If you are a fan of the Seventh Amendment, court-o-rama is about the only game in town.
Interest spikes again when we get to the Tenth Amendment. “Federal power bad, state power good” is a recurrent theme among those who come to Constitution Day via the Tea Party (see Jayde Wyatt at Mitt Romney Central: “Our U.S. Constitution stands as a testimony for those who founded our nation and their belief in limited federal government power” [emphasis added]), but those state legislatures are a much greater and more imminent threat to individual freedom than Congress is.

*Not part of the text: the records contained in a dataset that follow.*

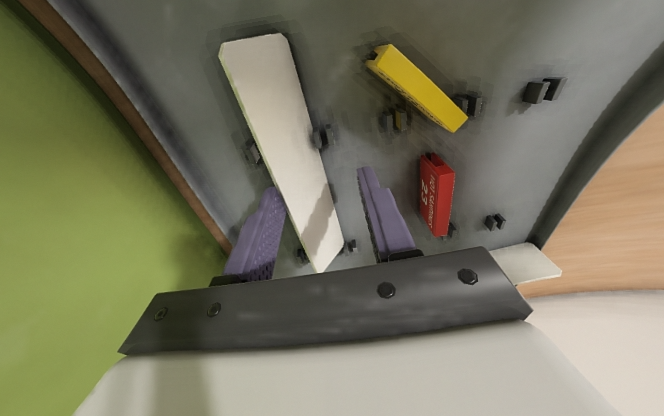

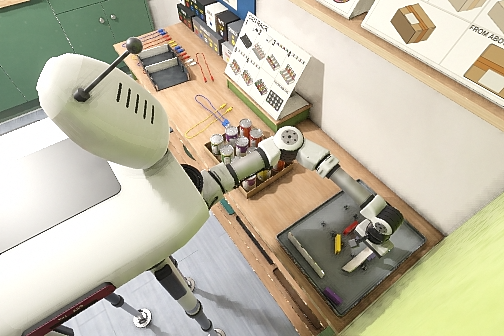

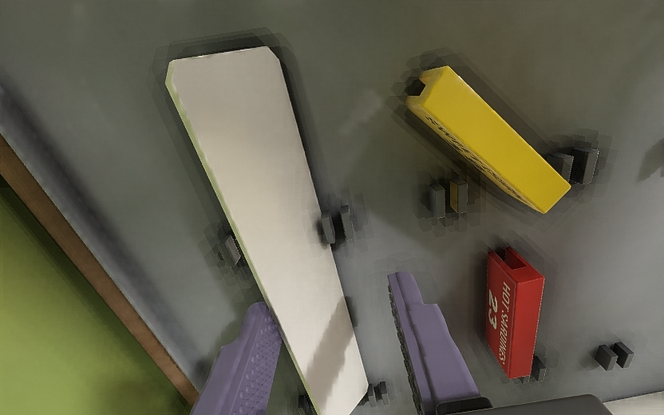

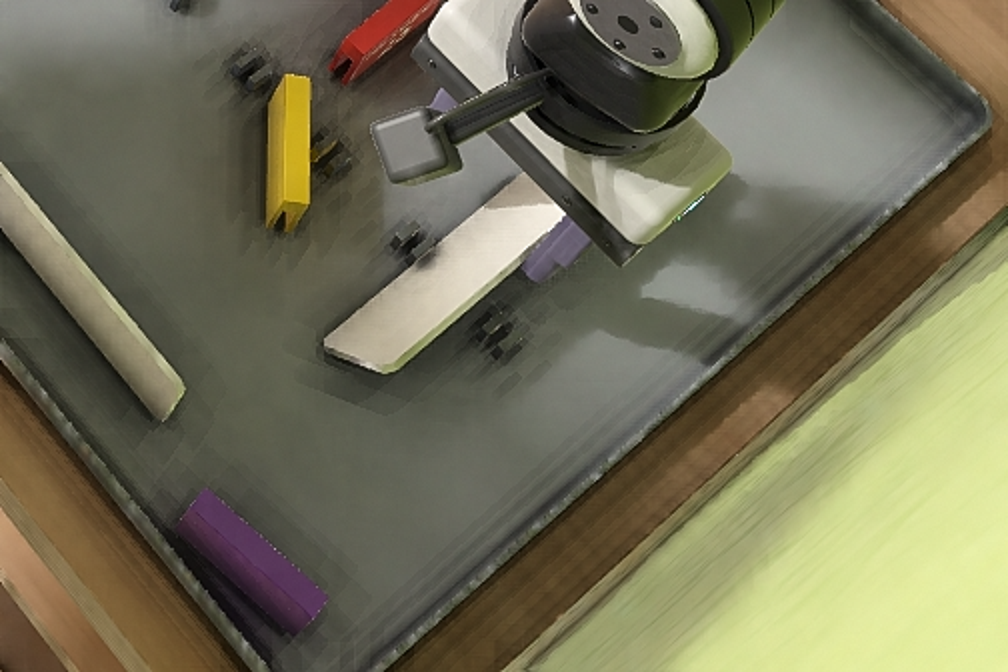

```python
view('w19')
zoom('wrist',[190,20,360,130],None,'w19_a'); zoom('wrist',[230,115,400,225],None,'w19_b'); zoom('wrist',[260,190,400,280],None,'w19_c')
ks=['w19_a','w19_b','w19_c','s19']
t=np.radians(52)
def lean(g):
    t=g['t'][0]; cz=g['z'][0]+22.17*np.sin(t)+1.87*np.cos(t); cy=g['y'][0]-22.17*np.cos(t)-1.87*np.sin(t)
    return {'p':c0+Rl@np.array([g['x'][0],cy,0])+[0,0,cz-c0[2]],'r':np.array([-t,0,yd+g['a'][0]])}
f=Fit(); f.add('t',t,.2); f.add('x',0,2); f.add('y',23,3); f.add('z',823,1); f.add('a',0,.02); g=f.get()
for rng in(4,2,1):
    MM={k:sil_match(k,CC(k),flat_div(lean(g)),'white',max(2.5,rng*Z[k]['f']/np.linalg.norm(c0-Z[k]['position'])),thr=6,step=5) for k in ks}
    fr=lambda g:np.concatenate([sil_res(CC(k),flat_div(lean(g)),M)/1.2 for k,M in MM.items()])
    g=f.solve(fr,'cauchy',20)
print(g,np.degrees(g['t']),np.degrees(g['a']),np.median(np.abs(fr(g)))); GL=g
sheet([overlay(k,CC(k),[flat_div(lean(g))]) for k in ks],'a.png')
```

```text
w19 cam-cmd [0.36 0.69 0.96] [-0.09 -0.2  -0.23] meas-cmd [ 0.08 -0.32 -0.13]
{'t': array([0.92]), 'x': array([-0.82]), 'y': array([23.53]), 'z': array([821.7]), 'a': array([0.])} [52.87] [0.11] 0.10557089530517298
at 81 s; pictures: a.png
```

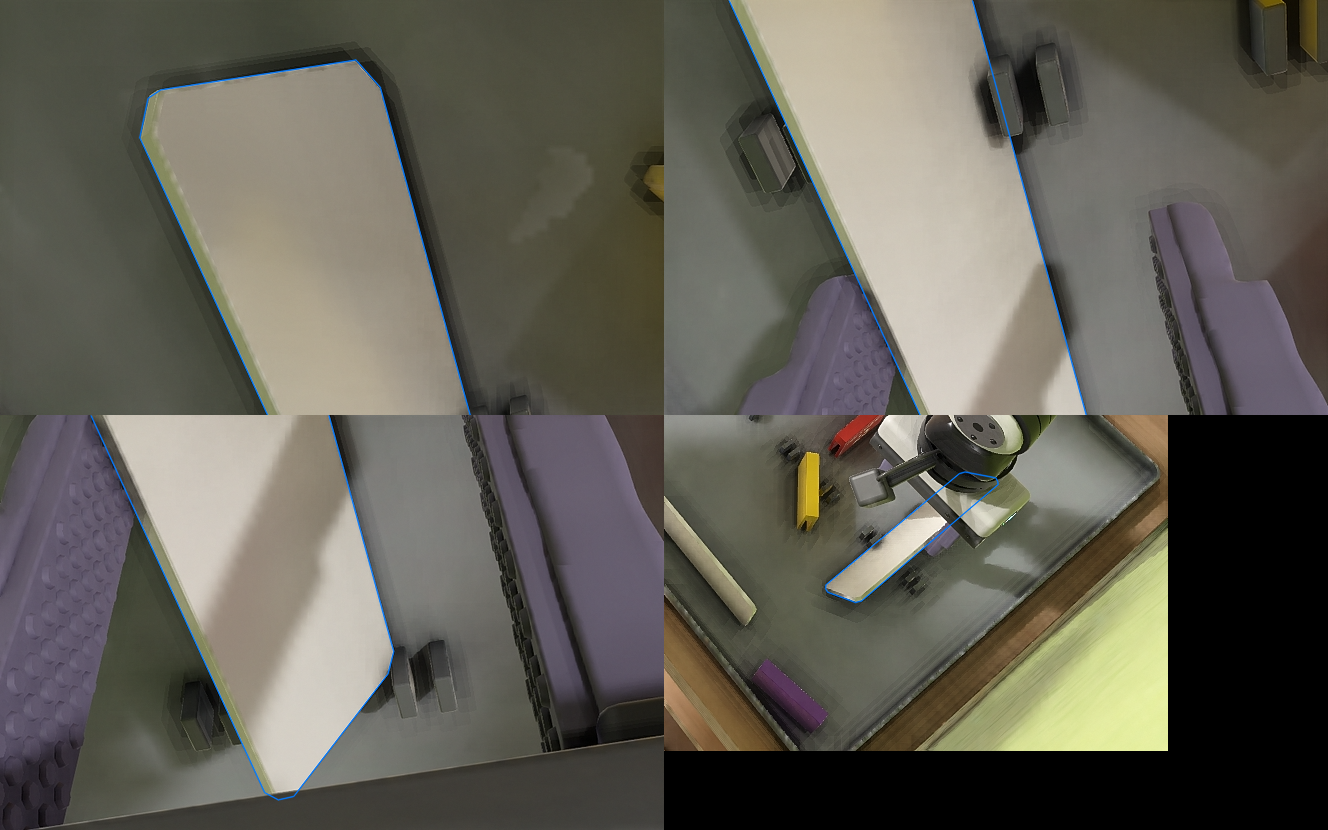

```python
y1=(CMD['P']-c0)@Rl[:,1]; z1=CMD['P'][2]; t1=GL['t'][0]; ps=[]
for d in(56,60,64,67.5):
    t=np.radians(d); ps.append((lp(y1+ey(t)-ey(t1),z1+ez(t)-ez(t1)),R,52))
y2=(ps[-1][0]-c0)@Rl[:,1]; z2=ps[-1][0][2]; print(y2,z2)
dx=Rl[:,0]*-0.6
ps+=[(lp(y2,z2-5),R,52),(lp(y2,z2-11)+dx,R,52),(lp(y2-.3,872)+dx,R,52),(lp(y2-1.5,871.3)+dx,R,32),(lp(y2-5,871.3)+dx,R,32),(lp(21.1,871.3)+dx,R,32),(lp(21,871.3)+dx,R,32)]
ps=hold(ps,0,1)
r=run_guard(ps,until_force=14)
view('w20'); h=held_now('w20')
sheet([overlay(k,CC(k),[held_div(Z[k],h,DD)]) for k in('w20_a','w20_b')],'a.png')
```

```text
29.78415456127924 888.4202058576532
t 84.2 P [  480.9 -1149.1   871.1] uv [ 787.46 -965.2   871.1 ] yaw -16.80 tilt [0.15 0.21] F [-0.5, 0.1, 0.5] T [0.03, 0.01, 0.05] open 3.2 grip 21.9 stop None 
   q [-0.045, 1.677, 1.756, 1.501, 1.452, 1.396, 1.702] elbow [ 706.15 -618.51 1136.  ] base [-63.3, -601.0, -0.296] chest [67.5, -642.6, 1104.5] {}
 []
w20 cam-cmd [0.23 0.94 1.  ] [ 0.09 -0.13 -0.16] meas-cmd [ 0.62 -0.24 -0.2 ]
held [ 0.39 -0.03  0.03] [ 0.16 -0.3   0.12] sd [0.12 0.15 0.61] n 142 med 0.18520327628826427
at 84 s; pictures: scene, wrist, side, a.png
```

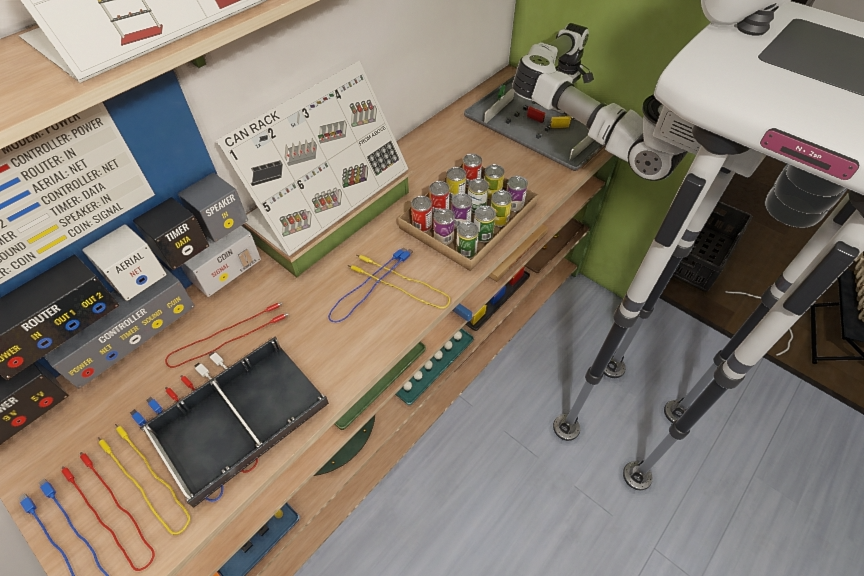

The Tea Party influence is everywhere this year. There’s a ConstitutionDay.com website (by parties unknown), “recognizing all who, are born in the U.S. or by naturalization, have become citizens.” I, a U.S. citizen neither born in the U.S. nor naturalized, feel left out. That site’s myopic catalog of types of U.S. citizens may reflect its authors’ wishful misinterpretation of one of the less-sexy original parts of the Constitution that has been getting a lot of airtime, this clause of Article II Section 1:
No Person except a natural born Citizen, or a Citizen of the United States, at the time of the Adoption of this Constitution, shall be eligible to the Office of President.…
Randy E. Barnett and William J. Howell make the case for a “Repeal Amendment,” allowing the legislatures of two thirds of the states, acting together, to repeal any federal statute (WSJ). I’m in favor of giving the states an eraser, but this brought me up short:
This amendment reflects confidence in the collective wisdom of the men and women from diverse backgrounds, and elected by diverse constituencies, who comprise the modern legislatures of two-thirds [sic] of the states.
Seriously, the “collective wisdom” of the small-time political hacks who get themselves elected to state legislatures? Have you ever seen the Texas legislature’s work product? The best thing about Barnett and Howell’s idea is that every day state legislatures spend trying to repeal federal statutes is a day they can’t spend passing the state statutes that do more to make us less free.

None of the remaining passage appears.